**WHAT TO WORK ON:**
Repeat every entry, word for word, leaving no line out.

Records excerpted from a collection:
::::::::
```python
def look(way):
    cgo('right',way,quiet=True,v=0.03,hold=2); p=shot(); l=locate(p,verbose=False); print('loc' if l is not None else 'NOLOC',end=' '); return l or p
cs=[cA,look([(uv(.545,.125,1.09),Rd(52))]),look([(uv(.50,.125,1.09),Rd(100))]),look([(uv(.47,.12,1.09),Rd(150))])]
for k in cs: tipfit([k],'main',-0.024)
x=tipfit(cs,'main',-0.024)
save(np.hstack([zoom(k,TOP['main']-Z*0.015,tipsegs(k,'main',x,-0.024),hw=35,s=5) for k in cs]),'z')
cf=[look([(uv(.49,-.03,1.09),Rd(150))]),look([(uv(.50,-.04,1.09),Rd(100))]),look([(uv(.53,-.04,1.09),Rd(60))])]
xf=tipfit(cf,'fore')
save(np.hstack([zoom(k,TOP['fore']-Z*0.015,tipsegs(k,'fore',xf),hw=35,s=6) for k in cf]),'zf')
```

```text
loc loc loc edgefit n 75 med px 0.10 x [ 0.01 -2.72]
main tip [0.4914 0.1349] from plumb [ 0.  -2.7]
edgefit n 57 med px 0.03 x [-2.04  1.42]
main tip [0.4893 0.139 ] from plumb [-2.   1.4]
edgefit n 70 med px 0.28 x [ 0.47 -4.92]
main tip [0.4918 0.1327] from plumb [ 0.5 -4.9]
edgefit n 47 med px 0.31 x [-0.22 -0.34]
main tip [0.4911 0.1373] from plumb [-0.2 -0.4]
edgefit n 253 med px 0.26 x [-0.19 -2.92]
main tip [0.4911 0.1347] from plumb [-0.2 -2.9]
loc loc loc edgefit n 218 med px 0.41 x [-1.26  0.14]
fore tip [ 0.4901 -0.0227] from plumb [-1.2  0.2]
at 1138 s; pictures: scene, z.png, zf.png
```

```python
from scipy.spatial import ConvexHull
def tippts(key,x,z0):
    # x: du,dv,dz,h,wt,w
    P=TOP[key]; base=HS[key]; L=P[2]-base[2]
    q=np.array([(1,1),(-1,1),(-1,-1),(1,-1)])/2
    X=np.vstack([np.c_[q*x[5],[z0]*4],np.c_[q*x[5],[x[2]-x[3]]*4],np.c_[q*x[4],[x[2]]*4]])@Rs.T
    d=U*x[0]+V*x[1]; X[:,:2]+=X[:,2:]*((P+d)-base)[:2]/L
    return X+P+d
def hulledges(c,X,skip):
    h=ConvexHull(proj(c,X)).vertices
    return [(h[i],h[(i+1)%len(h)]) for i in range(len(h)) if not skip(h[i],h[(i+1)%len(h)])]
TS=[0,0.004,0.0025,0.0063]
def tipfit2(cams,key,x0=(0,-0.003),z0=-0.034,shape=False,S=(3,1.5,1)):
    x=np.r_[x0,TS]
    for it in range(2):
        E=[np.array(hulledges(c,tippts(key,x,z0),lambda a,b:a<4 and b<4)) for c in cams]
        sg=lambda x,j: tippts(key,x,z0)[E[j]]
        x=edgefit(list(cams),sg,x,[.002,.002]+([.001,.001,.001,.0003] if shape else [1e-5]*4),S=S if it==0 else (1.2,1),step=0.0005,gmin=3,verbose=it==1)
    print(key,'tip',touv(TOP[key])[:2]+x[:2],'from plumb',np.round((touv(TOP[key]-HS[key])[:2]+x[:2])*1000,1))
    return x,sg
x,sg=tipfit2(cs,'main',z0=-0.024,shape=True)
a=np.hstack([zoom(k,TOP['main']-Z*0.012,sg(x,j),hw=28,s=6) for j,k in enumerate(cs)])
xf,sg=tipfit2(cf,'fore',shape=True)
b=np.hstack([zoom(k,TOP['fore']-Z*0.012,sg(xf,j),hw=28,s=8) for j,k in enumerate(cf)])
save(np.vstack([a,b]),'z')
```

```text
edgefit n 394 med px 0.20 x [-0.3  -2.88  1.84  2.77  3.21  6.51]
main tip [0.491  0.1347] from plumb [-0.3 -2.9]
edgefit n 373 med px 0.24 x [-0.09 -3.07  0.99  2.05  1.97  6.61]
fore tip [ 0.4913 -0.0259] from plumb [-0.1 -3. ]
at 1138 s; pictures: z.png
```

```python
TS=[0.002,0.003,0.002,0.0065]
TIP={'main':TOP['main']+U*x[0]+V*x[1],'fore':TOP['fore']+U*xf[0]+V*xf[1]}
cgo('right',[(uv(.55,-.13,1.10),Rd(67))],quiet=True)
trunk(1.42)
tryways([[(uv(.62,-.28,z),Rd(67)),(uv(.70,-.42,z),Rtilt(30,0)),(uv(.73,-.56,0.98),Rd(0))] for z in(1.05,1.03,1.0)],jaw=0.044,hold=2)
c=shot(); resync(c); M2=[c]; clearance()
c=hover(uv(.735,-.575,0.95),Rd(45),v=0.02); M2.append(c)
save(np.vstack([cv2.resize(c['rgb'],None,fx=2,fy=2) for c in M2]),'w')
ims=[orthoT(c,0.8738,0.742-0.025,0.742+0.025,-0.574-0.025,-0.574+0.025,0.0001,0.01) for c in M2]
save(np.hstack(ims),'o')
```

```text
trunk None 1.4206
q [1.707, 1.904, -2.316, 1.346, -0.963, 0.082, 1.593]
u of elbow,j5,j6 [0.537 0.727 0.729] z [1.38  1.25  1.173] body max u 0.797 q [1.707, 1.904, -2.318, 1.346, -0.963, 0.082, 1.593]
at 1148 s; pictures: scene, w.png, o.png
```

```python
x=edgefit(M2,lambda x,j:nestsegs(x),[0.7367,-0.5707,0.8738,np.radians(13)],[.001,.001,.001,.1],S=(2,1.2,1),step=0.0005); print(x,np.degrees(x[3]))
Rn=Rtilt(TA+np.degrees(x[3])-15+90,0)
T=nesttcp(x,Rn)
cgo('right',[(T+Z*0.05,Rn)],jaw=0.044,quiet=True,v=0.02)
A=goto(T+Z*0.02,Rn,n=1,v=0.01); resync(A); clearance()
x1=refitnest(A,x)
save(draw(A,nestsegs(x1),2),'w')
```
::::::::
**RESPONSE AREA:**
```python
def look(way):
    cgo('right',way,quiet=True,v=0.03,hold=2); p=shot(); l=locate(p,verbose=False); print('loc' if l is not None else 'NOLOC',end=' '); return l or p
cs=[cA,look([(uv(.545,.125,1.09),Rd(52))]),look([(uv(.50,.125,1.09),Rd(100))]),look([(uv(.47,.12,1.09),Rd(150))])]
for k in cs: tipfit([k],'main',-0.024)
x=tipfit(cs,'main',-0.024)
save(np.hstack([zoom(k,TOP['main']-Z*0.015,tipsegs(k,'main',x,-0.024),hw=35,s=5) for k in cs]),'z')
cf=[look([(uv(.49,-.03,1.09),Rd(150))]),look([(uv(.50,-.04,1.09),Rd(100))]),look([(uv(.53,-.04,1.09),Rd(60))])]
xf=tipfit(cf,'fore')
save(np.hstack([zoom(k,TOP['fore']-Z*0.015,tipsegs(k,'fore',xf),hw=35,s=6) for k in cf]),'zf')
```

```text
loc loc loc edgefit n 75 med px 0.10 x [ 0.01 -2.72]
main tip [0.4914 0.1349] from plumb [ 0.  -2.7]
edgefit n 57 med px 0.03 x [-2.04  1.42]
main tip [0.4893 0.139 ] from plumb [-2.   1.4]
edgefit n 70 med px 0.28 x [ 0.47 -4.92]
main tip [0.4918 0.1327] from plumb [ 0.5 -4.9]
edgefit n 47 med px 0.31 x [-0.22 -0.34]
main tip [0.4911 0.1373] from plumb [-0.2 -0.4]
edgefit n 253 med px 0.26 x [-0.19 -2.92]
main tip [0.4911 0.1347] from plumb [-0.2 -2.9]
loc loc loc edgefit n 218 med px 0.41 x [-1.26  0.14]
fore tip [ 0.4901 -0.0227] from plumb [-1.2  0.2]
at 1138 s; pictures: scene, z.png, zf.png
```

```python
from scipy.spatial import ConvexHull
def tippts(key,x,z0):
    # x: du,dv,dz,h,wt,w
    P=TOP[key]; base=HS[key]; L=P[2]-base[2]
    q=np.array([(1,1),(-1,1),(-1,-1),(1,-1)])/2
    X=np.vstack([np.c_[q*x[5],[z0]*4],np.c_[q*x[5],[x[2]-x[3]]*4],np.c_[q*x[4],[x[2]]*4]])@Rs.T
    d=U*x[0]+V*x[1]; X[:,:2]+=X[:,2:]*((P+d)-base)[:2]/L
    return X+P+d
def hulledges(c,X,skip):
    h=ConvexHull(proj(c,X)).vertices
    return [(h[i],h[(i+1)%len(h)]) for i in range(len(h)) if not skip(h[i],h[(i+1)%len(h)])]
TS=[0,0.004,0.0025,0.0063]
def tipfit2(cams,key,x0=(0,-0.003),z0=-0.034,shape=False,S=(3,1.5,1)):
    x=np.r_[x0,TS]
    for it in range(2):
        E=[np.array(hulledges(c,tippts(key,x,z0),lambda a,b:a<4 and b<4)) for c in cams]
        sg=lambda x,j: tippts(key,x,z0)[E[j]]
        x=edgefit(list(cams),sg,x,[.002,.002]+([.001,.001,.001,.0003] if shape else [1e-5]*4),S=S if it==0 else (1.2,1),step=0.0005,gmin=3,verbose=it==1)
    print(key,'tip',touv(TOP[key])[:2]+x[:2],'from plumb',np.round((touv(TOP[key]-HS[key])[:2]+x[:2])*1000,1))
    return x,sg
x,sg=tipfit2(cs,'main',z0=-0.024,shape=True)
a=np.hstack([zoom(k,TOP['main']-Z*0.012,sg(x,j),hw=28,s=6) for j,k in enumerate(cs)])
xf,sg=tipfit2(cf,'fore',shape=True)
b=np.hstack([zoom(k,TOP['fore']-Z*0.012,sg(xf,j),hw=28,s=8) for j,k in enumerate(cf)])
save(np.vstack([a,b]),'z')
```

```text
edgefit n 394 med px 0.20 x [-0.3  -2.88  1.84  2.77  3.21  6.51]
main tip [0.491  0.1347] from plumb [-0.3 -2.9]
edgefit n 373 med px 0.24 x [-0.09 -3.07  0.99  2.05  1.97  6.61]
fore tip [ 0.4913 -0.0259] from plumb [-0.1 -3. ]
at 1138 s; pictures: z.png
```

```python
TS=[0.002,0.003,0.002,0.0065]
TIP={'main':TOP['main']+U*x[0]+V*x[1],'fore':TOP['fore']+U*xf[0]+V*xf[1]}
cgo('right',[(uv(.55,-.13,1.10),Rd(67))],quiet=True)
trunk(1.42)
tryways([[(uv(.62,-.28,z),Rd(67)),(uv(.70,-.42,z),Rtilt(30,0)),(uv(.73,-.56,0.98),Rd(0))] for z in(1.05,1.03,1.0)],jaw=0.044,hold=2)
c=shot(); resync(c); M2=[c]; clearance()
c=hover(uv(.735,-.575,0.95),Rd(45),v=0.02); M2.append(c)
save(np.vstack([cv2.resize(c['rgb'],None,fx=2,fy=2) for c in M2]),'w')
ims=[orthoT(c,0.8738,0.742-0.025,0.742+0.025,-0.574-0.025,-0.574+0.025,0.0001,0.01) for c in M2]
save(np.hstack(ims),'o')
```

```text
trunk None 1.4206
q [1.707, 1.904, -2.316, 1.346, -0.963, 0.082, 1.593]
u of elbow,j5,j6 [0.537 0.727 0.729] z [1.38  1.25  1.173] body max u 0.797 q [1.707, 1.904, -2.318, 1.346, -0.963, 0.082, 1.593]
at 1148 s; pictures: scene, w.png, o.png
```

```python
x=edgefit(M2,lambda x,j:nestsegs(x),[0.7367,-0.5707,0.8738,np.radians(13)],[.001,.001,.001,.1],S=(2,1.2,1),step=0.0005); print(x,np.degrees(x[3]))
Rn=Rtilt(TA+np.degrees(x[3])-15+90,0)
T=nesttcp(x,Rn)
cgo('right',[(T+Z*0.05,Rn)],jaw=0.044,quiet=True,v=0.02)
A=goto(T+Z*0.02,Rn,n=1,v=0.01); resync(A); clearance()
x1=refitnest(A,x)
save(draw(A,nestsegs(x1),2),'w')
```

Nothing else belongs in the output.